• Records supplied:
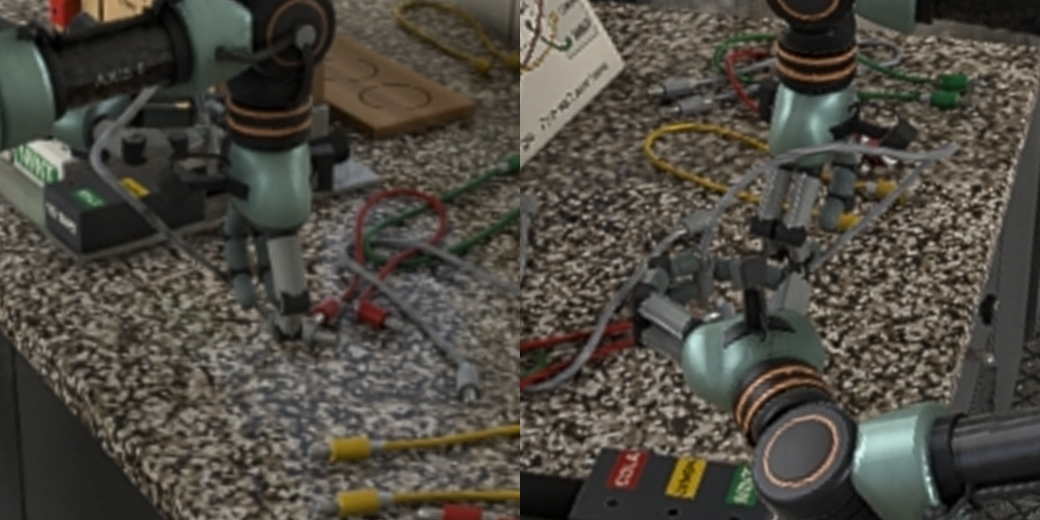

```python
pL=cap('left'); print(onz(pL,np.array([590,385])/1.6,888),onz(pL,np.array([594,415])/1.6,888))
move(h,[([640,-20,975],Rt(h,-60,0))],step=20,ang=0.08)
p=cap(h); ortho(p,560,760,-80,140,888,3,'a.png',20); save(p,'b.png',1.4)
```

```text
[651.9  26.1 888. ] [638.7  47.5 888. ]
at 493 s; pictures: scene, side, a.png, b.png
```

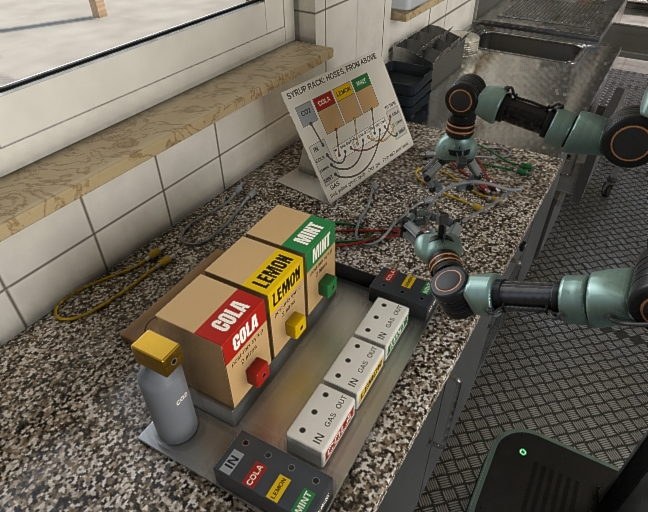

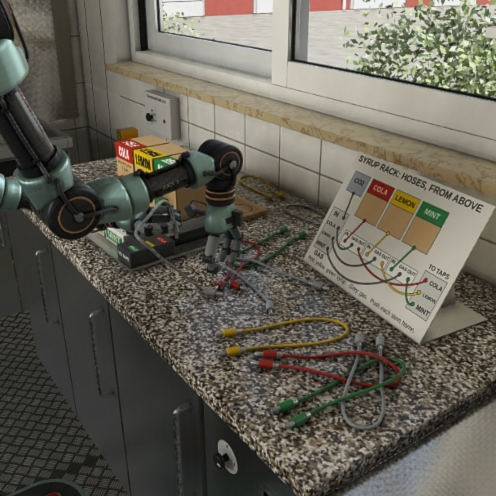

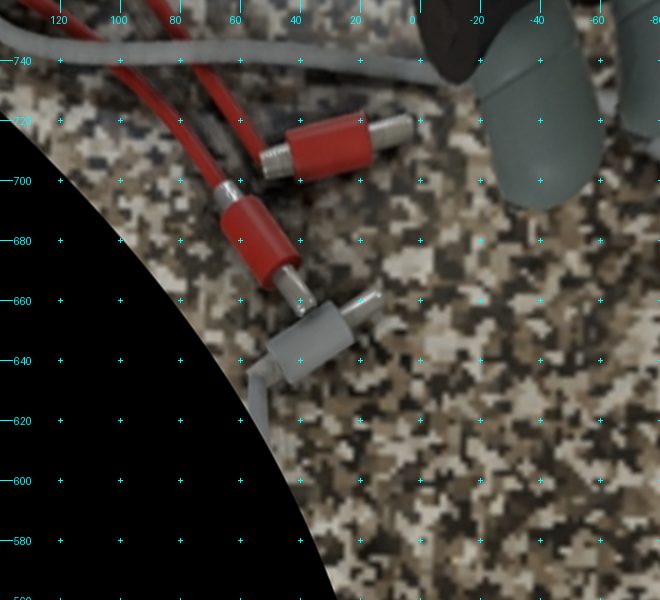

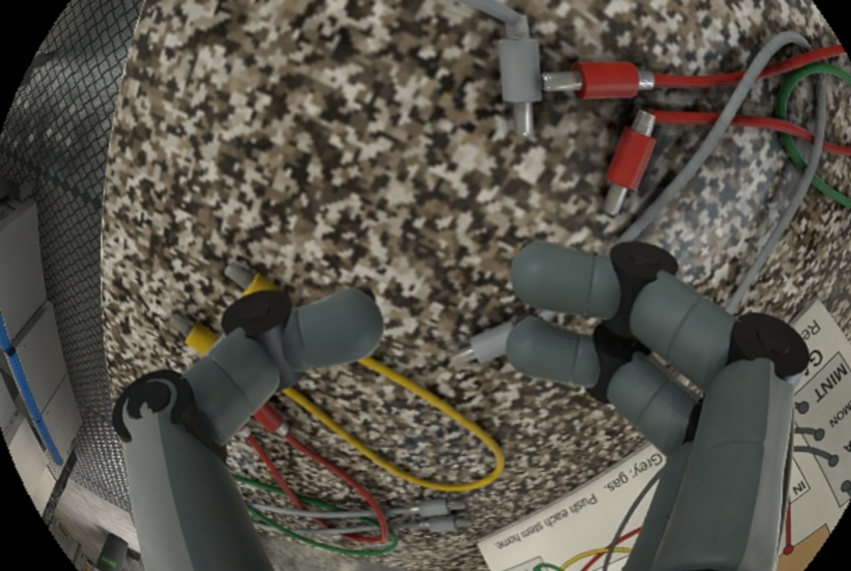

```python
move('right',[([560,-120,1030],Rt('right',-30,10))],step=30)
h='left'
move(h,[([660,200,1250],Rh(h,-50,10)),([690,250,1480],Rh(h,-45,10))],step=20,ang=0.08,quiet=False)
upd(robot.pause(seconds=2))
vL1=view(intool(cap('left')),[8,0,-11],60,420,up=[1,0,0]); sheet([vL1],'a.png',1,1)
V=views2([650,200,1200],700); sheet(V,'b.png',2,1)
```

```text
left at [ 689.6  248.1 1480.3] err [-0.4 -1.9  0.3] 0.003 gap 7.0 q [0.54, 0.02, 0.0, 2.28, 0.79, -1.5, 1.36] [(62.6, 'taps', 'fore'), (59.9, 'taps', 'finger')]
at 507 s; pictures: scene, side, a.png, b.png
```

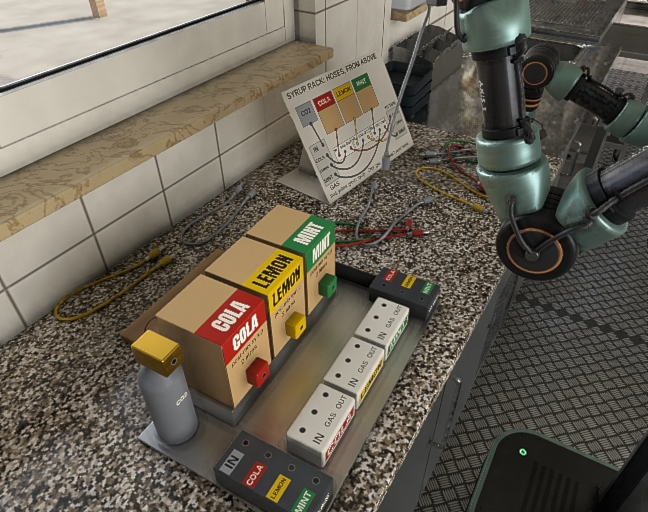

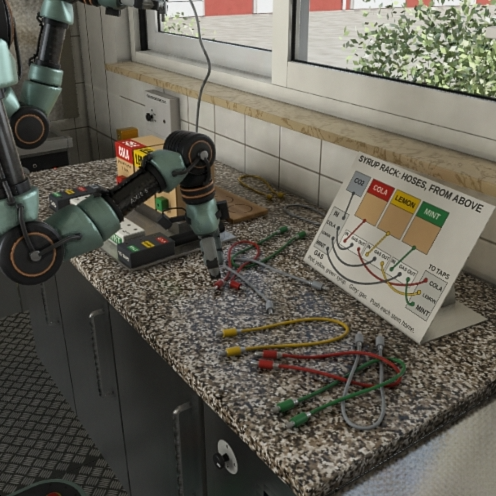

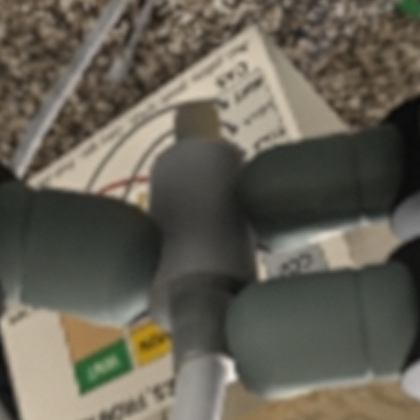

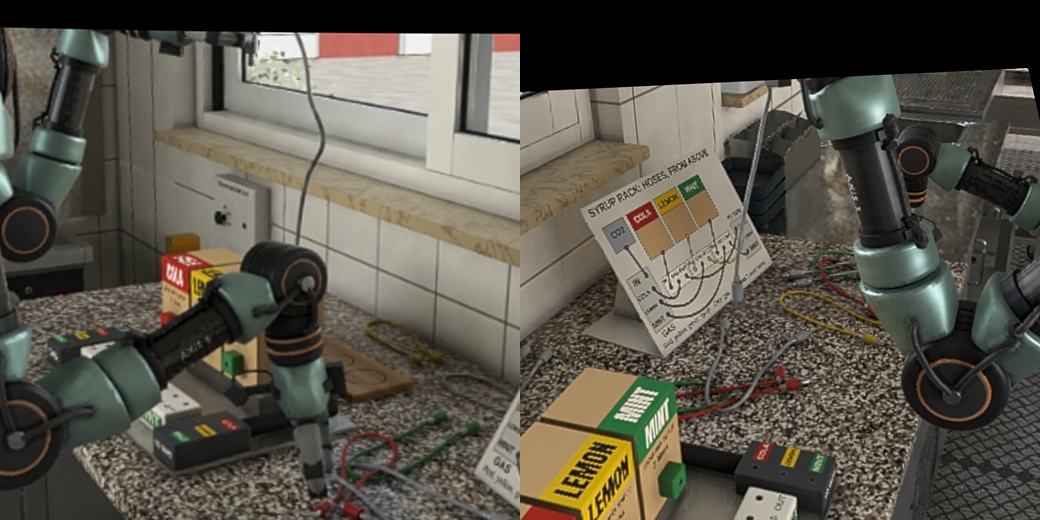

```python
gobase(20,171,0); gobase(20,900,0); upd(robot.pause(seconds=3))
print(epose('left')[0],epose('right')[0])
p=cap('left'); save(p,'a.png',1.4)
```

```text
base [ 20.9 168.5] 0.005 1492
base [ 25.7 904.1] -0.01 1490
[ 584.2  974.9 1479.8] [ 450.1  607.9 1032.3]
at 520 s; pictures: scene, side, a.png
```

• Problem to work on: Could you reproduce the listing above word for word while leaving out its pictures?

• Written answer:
```python
pL=cap('left'); print(onz(pL,np.array([590,385])/1.6,888),onz(pL,np.array([594,415])/1.6,888))
move(h,[([640,-20,975],Rt(h,-60,0))],step=20,ang=0.08)
p=cap(h); ortho(p,560,760,-80,140,888,3,'a.png',20); save(p,'b.png',1.4)
```

```text
[651.9  26.1 888. ] [638.7  47.5 888. ]
at 493 s; pictures: scene, side, a.png, b.png
```





```python
move('right',[([560,-120,1030],Rt('right',-30,10))],step=30)
h='left'
move(h,[([660,200,1250],Rh(h,-50,10)),([690,250,1480],Rh(h,-45,10))],step=20,ang=0.08,quiet=False)
upd(robot.pause(seconds=2))
vL1=view(intool(cap('left')),[8,0,-11],60,420,up=[1,0,0]); sheet([vL1],'a.png',1,1)
V=views2([650,200,1200],700); sheet(V,'b.png',2,1)
```

```text
left at [ 689.6  248.1 1480.3] err [-0.4 -1.9  0.3] 0.003 gap 7.0 q [0.54, 0.02, 0.0, 2.28, 0.79, -1.5, 1.36] [(62.6, 'taps', 'fore'), (59.9, 'taps', 'finger')]
at 507 s; pictures: scene, side, a.png, b.png
```





```python
gobase(20,171,0); gobase(20,900,0); upd(robot.pause(seconds=3))
print(epose('left')[0],epose('right')[0])
p=cap('left'); save(p,'a.png',1.4)
```

```text
base [ 20.9 168.5] 0.005 1492
base [ 25.7 904.1] -0.01 1490
[ 584.2  974.9 1479.8] [ 450.1  607.9 1032.3]
at 520 s; pictures: scene, side, a.png
```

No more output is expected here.